国内OpenStackエコシステム市場予測:2014年~2019年(出典:IDC Japan)

 2014年から2015年にかけては、大手のコンテンツサービスプロバイダーやSNSプロバイダー、パブリッククラウドサービスプロバイダーを中心に、OpenStackの採用実績が増加。また、導入の可否を判断するための検証を行う企業も増加しているという。

 今後もさらに市場規模の拡大は続き、2016年の国内OpenStackエコシステム市場は61億5000万円に、2014年~2019年の年間平均成長率は113.7%に上り、2019年の市場規模は363億4000万円になると予測。短期的にはサービスプロバイダーにおけるOpenStackの採用が市場成長を牽引していくが、中期的には大手一般企業のプライベートクラウド基盤における採用など企業向けの実績も増加していくと見込んでいる。

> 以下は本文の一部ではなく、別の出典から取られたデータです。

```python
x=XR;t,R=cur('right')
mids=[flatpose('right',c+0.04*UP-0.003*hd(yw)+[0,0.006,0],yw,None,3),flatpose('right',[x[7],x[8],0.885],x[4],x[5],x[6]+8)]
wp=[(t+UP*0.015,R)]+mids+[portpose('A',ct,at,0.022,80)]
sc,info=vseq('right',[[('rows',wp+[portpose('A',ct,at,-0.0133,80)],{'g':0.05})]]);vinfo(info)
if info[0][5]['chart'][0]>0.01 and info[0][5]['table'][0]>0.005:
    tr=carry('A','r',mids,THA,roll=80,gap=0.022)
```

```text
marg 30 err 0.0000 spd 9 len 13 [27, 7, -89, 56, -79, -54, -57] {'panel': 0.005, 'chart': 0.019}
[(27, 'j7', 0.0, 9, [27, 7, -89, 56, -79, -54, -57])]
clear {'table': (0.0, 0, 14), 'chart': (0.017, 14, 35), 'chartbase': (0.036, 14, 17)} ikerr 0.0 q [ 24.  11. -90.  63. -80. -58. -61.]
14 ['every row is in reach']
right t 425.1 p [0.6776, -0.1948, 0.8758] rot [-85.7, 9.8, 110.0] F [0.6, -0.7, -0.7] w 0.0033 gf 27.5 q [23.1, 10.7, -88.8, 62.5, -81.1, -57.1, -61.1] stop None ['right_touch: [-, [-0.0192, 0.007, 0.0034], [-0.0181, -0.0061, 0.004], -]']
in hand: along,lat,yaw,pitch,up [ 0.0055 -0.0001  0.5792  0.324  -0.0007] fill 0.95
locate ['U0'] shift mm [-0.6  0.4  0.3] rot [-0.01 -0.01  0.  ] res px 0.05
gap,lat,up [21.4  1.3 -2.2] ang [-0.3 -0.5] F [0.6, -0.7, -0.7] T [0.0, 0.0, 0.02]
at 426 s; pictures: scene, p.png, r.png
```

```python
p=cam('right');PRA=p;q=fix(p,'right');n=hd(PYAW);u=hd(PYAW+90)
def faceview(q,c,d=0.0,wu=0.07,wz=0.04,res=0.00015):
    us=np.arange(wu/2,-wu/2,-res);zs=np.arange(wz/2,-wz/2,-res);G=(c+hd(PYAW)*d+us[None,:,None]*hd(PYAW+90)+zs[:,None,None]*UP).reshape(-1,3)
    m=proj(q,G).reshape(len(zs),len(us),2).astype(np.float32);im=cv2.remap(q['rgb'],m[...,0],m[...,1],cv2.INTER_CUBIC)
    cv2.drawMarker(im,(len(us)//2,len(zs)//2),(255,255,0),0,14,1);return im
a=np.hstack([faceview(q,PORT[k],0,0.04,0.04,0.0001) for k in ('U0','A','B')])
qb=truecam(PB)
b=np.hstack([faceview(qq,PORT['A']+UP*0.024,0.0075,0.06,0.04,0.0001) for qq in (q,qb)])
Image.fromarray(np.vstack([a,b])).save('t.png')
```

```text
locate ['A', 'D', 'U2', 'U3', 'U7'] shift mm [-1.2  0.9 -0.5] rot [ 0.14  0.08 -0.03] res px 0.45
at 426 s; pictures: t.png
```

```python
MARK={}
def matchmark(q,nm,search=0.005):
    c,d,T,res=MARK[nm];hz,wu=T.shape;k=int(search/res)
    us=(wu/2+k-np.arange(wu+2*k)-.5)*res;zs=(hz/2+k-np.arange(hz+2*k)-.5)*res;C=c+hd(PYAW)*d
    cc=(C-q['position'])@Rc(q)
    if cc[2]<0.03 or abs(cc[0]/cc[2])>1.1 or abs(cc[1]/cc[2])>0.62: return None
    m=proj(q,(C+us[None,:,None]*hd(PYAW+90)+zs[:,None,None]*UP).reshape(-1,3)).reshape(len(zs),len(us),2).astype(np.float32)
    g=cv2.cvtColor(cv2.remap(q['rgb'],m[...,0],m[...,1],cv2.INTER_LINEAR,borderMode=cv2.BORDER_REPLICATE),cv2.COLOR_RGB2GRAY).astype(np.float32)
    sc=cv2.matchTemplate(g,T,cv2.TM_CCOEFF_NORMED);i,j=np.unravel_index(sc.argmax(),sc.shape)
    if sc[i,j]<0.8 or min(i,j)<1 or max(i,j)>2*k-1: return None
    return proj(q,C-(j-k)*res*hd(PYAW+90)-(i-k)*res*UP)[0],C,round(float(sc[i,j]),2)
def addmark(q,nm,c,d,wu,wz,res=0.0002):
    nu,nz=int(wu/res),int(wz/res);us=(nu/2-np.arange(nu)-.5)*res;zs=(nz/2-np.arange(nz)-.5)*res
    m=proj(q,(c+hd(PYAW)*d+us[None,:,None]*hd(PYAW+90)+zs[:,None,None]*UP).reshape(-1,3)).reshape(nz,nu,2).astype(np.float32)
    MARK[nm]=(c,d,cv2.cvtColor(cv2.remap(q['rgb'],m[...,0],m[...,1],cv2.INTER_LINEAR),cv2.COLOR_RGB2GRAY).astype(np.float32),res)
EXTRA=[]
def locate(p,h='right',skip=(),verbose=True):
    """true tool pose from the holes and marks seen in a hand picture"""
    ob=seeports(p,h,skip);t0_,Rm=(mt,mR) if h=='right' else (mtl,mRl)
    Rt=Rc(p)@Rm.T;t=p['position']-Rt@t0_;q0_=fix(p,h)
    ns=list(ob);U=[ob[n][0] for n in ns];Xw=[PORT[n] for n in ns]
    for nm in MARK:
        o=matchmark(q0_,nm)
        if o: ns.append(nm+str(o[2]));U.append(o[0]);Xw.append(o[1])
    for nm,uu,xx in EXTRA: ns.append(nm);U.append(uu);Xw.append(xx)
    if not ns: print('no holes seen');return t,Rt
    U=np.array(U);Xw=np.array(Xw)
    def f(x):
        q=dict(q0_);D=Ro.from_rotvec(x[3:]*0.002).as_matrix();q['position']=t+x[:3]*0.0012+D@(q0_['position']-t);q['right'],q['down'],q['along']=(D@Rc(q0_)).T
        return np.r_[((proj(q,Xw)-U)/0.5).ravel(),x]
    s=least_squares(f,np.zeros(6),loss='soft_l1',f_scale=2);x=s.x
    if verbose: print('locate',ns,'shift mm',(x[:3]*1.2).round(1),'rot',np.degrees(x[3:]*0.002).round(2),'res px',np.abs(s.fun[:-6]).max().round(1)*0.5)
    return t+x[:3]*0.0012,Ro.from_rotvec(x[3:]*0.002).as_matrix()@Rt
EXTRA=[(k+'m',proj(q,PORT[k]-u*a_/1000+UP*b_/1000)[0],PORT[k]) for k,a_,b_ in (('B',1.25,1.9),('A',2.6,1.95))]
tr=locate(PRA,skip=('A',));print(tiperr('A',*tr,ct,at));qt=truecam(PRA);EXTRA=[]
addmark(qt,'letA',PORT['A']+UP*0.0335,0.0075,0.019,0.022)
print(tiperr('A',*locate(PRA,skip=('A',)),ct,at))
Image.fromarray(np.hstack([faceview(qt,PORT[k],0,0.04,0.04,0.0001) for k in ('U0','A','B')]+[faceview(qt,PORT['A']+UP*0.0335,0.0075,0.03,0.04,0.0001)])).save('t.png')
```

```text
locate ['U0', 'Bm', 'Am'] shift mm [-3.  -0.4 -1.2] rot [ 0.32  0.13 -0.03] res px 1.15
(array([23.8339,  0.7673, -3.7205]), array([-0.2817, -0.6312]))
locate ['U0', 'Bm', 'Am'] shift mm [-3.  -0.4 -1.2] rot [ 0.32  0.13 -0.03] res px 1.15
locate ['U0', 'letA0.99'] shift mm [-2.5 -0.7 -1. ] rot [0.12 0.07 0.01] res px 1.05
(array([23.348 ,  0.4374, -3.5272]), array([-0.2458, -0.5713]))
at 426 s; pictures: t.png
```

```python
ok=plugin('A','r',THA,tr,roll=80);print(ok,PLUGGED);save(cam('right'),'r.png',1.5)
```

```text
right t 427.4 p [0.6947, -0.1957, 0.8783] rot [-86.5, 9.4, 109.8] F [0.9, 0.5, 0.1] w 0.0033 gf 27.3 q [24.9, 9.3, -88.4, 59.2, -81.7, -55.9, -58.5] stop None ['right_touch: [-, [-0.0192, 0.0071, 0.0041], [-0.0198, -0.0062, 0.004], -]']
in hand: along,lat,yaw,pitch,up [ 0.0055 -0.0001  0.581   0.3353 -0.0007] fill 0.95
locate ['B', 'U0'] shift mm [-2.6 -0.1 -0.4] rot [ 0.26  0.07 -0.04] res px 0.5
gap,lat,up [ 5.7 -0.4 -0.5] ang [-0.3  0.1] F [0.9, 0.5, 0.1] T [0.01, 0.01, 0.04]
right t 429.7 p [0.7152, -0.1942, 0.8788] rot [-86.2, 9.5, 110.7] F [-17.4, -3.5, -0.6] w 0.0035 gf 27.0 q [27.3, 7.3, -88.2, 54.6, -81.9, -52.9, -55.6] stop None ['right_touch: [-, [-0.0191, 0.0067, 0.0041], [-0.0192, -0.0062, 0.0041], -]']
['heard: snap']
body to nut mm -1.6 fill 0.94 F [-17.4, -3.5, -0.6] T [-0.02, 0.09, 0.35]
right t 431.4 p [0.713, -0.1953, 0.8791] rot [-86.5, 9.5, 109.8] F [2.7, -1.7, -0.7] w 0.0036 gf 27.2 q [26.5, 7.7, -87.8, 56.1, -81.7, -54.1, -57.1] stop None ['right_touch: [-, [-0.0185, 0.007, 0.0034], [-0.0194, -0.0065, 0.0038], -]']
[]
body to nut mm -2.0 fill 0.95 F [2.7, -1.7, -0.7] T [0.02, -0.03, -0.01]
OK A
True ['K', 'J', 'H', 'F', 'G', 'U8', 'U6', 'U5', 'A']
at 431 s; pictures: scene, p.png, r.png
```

 IDC Japan ソフトウェア&セキュリティ リサーチマネージャーの入谷光浩氏は、「OpenStackはまだ発展途上にあり、今のところ導入するためには高度な技術とエンジニアを必要とする場合が多い。一方、国内における先進的な導入事例はOpenStackエンジニアの育成を促し、エコシステムの活性化をもたらしている。今後はOpenStackの成熟化が進み、エンジニアの裾野も拡大していくことで、一般企業への導入が増加していくとみられる。ITサプライヤーはOpenStack成長期における市場機会の獲得を確実なものとするために、いち早くOpenStackの実績を積みノウハウを取得することが重要である」とコメントしている。